Этот кошмар просто проигнорировал его руку, совершенно не затронутый защитным знаком изгнания, и дыхание Хэлкома вырвалось у него из ноздрей.
— Ваш Лэнгхорн — ложь, — холодно и четко сказал ему стражник. — Он был лжецом, шарлатаном, сумасшедшим, предателем и массовым убийцей, когда был жив, и если во вселенной действительно есть какая-то справедливость, сегодня он горит в аду, а рядом с ним эта сука Бедар. А вы, епископ Милз, — вы станете подходящим священником для них обоих, не так ли?
— Богохульство! Богохульство! — Каким-то образом Хэлком нашел в себе силы выдохнуть это слово сквозь тиски отчаяния, сжимающие его горло.
— Действительно? — смех стражника был вырезан из черного сердца Ада. — Тогда возьмите эту мысль с собой, милорд епископ. Может быть, вы сможете поделиться ею с Лэнгхорном, пока будете сидеть на корточках на углях.
Хэлком все еще смотрел на него в ужасе, когда катана в правой руке стражника рассекла его шею.
.XV
Гостевой дом, конвент святой Агты, графство Крест-Холлоу, королевство Чарис
Шарлиэн закончила перезаряжать последнюю из винтовок и прислонила ее к стене рядом с другими.
— Что происходит, Эдуирд? — тихо спросила она, приступая к пистолетам.
— Не знаю, ваше величество. — Ее последний оставшийся в живых стражник стоял сбоку от разбитого окна, оставаясь настолько скрытым, насколько мог, вглядываясь в дождь, в то время как кровь стекала по его рассеченной щеке, и его голос был напряженным. — На самом деле, у меня нет ни малейшей идеи, кроме вашего присутствия, — признался он. — Все, что я могу сказать, это то, что если больше не будет драки, и никто не попытается залезть в это окно или войти в ту дверь, — он мотнул головой в сторону дверного проема спальни, — нам будет намного лучше, чем было. И, — он повернулся, чтобы одарить ее натянутой, с кровавыми прожилками улыбкой, — если это так, думаю, что только что пережил свое первое чудо.

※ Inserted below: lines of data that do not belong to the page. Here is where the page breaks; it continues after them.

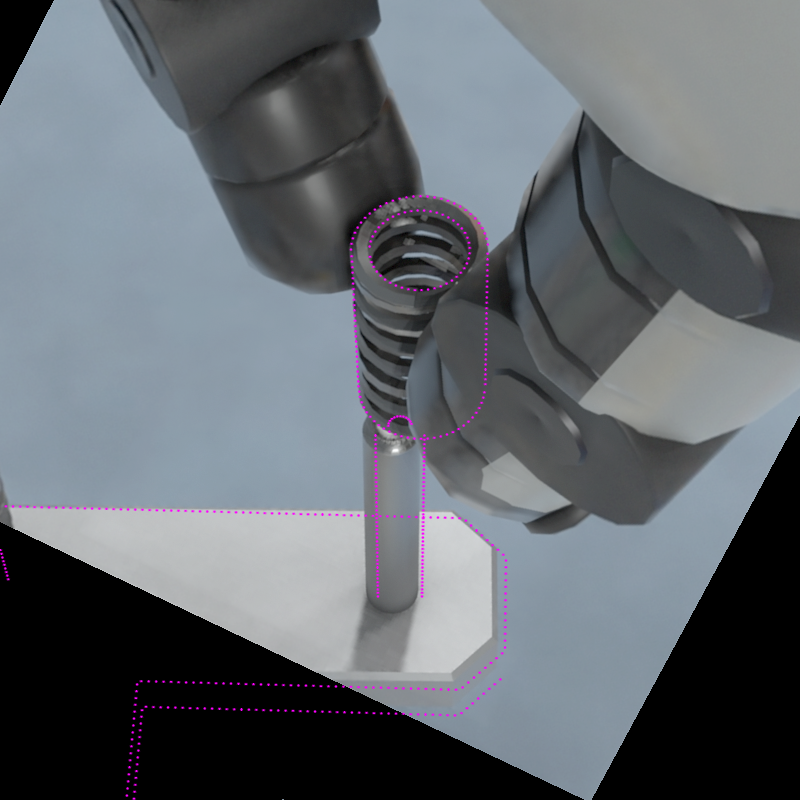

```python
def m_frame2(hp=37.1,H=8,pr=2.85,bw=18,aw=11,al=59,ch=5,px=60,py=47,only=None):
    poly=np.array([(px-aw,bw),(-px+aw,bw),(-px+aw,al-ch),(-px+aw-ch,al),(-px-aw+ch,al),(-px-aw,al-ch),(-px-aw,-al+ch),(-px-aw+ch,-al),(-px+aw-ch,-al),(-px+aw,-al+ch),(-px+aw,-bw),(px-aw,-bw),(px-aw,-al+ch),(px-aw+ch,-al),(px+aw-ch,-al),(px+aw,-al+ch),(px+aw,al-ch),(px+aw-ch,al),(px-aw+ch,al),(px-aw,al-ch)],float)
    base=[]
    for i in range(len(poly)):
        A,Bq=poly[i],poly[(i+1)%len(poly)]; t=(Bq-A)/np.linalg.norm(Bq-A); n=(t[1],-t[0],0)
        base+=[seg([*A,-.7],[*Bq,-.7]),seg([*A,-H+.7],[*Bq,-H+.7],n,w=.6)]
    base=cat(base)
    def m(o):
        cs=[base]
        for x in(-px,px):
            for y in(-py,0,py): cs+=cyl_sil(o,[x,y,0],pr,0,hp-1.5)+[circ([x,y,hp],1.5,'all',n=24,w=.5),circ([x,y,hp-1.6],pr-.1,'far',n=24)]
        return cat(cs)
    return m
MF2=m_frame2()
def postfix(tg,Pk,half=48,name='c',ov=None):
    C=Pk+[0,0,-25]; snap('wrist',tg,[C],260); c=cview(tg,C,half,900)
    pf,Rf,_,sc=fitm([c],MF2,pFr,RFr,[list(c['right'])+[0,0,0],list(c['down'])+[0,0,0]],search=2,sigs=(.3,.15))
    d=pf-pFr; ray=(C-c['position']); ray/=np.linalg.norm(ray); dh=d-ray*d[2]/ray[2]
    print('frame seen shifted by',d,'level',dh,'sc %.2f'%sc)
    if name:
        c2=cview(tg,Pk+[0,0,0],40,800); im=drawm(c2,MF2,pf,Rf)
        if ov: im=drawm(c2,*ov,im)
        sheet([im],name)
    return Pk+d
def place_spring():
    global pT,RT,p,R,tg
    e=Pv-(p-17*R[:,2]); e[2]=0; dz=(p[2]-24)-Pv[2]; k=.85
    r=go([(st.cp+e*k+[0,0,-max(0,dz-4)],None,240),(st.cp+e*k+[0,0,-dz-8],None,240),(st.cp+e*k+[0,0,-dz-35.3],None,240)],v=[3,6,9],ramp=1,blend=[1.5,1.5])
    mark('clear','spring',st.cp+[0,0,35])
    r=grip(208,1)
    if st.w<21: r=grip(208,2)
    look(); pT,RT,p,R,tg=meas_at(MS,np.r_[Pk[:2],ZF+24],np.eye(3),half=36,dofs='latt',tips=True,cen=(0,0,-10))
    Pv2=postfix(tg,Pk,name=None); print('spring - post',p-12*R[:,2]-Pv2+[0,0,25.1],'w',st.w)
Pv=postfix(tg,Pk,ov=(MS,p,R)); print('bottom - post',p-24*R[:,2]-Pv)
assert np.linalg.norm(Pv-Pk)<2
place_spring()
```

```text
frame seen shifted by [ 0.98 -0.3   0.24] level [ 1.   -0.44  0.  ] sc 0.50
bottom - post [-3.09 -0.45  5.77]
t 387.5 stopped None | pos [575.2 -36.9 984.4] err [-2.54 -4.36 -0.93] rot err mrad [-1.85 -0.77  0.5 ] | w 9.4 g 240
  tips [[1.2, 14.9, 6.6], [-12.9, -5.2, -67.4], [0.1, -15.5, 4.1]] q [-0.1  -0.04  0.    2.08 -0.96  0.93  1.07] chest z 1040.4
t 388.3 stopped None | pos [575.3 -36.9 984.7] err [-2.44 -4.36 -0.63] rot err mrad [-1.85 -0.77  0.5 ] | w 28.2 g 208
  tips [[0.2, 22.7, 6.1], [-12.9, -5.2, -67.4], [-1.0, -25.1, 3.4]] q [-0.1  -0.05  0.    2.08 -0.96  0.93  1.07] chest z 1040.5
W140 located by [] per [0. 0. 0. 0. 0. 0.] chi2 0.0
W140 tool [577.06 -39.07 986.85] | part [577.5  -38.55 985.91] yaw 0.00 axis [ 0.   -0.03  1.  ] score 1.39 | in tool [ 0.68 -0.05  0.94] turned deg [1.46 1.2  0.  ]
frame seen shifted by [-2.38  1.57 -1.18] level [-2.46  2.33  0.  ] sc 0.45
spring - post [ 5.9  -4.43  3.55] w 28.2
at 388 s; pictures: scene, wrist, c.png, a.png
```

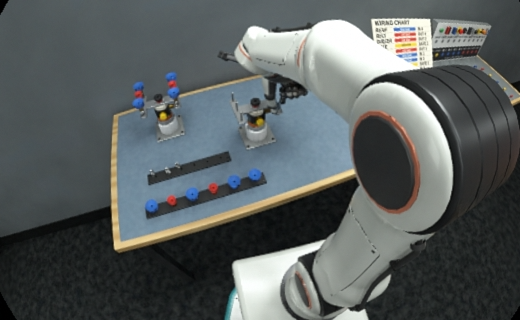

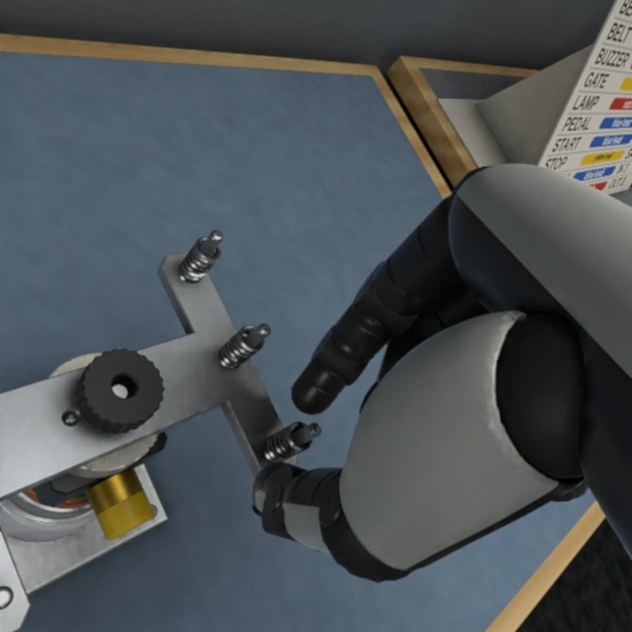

Шарлиэн неожиданно для самой себя рассмеялась. Возможно, в этом была дрожащая грань истерики, но это действительно был смех, и она закрыла лицо ладонями, прижав кончики пальцев к вискам.
Она почувствовала липкую кровь на своих руках. Часть крови на самом деле принадлежала ей, она сочилась из порезов на голове и левой стороне лба, где осколки сломанной ставни порезали кожу, когда арбалетные болты со свистом пролетели мимо нее. Еще больше крови забрызгало ее длинные юбки и верхнюю тунику в стиле Чариса, а ее лицо и руки почернели и были измазаны пороховым дымом. Ее правое плечо болезненно пульсировало, и она не хотела думать о том, насколько сильно оно ушиблено. Если бы она не могла пошевелить правой рукой — хотя это было болезненно, как показал опыт, — она бы подумала, что плечо, должно быть, сломано.